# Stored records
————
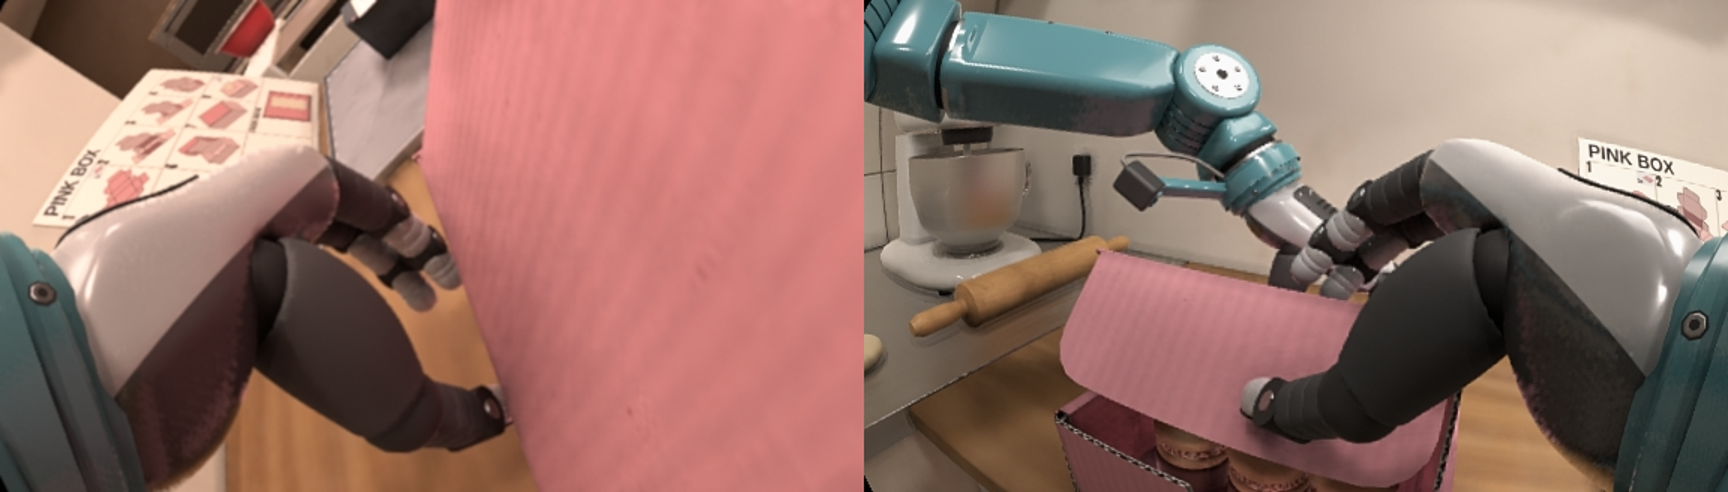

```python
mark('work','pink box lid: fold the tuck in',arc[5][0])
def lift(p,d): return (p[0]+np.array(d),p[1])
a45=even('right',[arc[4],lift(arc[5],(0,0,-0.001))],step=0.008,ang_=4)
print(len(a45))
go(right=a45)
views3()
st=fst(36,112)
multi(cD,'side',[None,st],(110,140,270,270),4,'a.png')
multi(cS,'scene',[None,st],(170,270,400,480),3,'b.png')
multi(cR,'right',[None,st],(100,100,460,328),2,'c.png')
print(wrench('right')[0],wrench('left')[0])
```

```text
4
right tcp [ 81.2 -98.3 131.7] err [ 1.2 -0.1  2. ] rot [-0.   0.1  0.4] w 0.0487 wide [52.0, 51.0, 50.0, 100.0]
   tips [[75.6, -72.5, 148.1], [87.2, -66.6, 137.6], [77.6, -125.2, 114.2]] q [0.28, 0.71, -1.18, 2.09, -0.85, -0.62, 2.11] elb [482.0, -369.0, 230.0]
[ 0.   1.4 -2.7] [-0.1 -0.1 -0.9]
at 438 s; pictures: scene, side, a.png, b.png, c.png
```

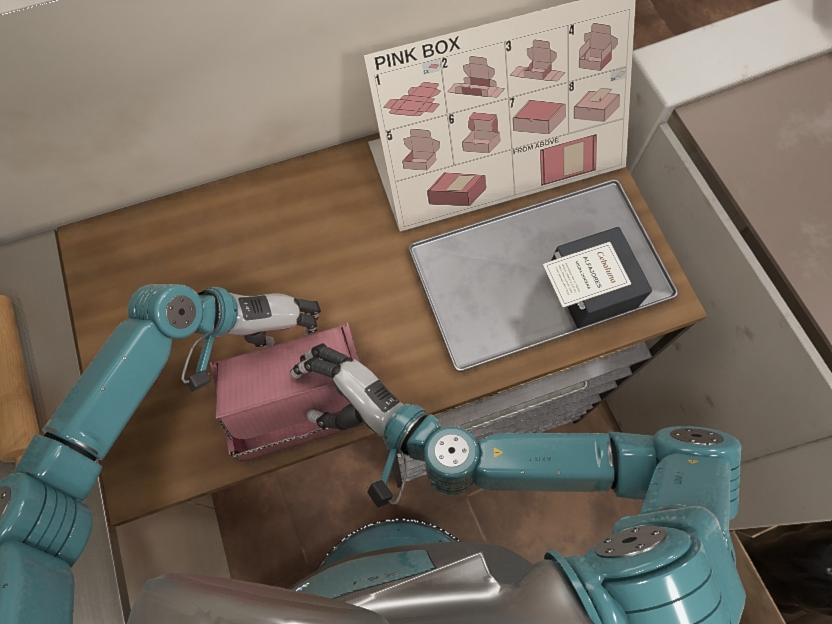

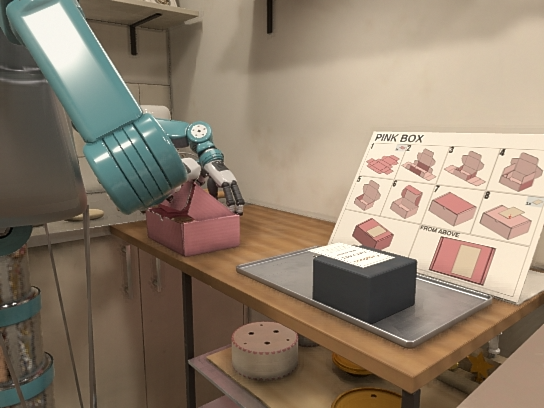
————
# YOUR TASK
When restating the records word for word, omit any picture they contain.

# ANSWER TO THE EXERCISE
```python
mark('work','pink box lid: fold the tuck in',arc[5][0])
def lift(p,d): return (p[0]+np.array(d),p[1])
a45=even('right',[arc[4],lift(arc[5],(0,0,-0.001))],step=0.008,ang_=4)
print(len(a45))
go(right=a45)
views3()
st=fst(36,112)
multi(cD,'side',[None,st],(110,140,270,270),4,'a.png')
multi(cS,'scene',[None,st],(170,270,400,480),3,'b.png')
multi(cR,'right',[None,st],(100,100,460,328),2,'c.png')
print(wrench('right')[0],wrench('left')[0])
```

```text
4
right tcp [ 81.2 -98.3 131.7] err [ 1.2 -0.1  2. ] rot [-0.   0.1  0.4] w 0.0487 wide [52.0, 51.0, 50.0, 100.0]
   tips [[75.6, -72.5, 148.1], [87.2, -66.6, 137.6], [77.6, -125.2, 114.2]] q [0.28, 0.71, -1.18, 2.09, -0.85, -0.62, 2.11] elb [482.0, -369.0, 230.0]
[ 0.   1.4 -2.7] [-0.1 -0.1 -0.9]
at 438 s; pictures: scene, side, a.png, b.png, c.png
```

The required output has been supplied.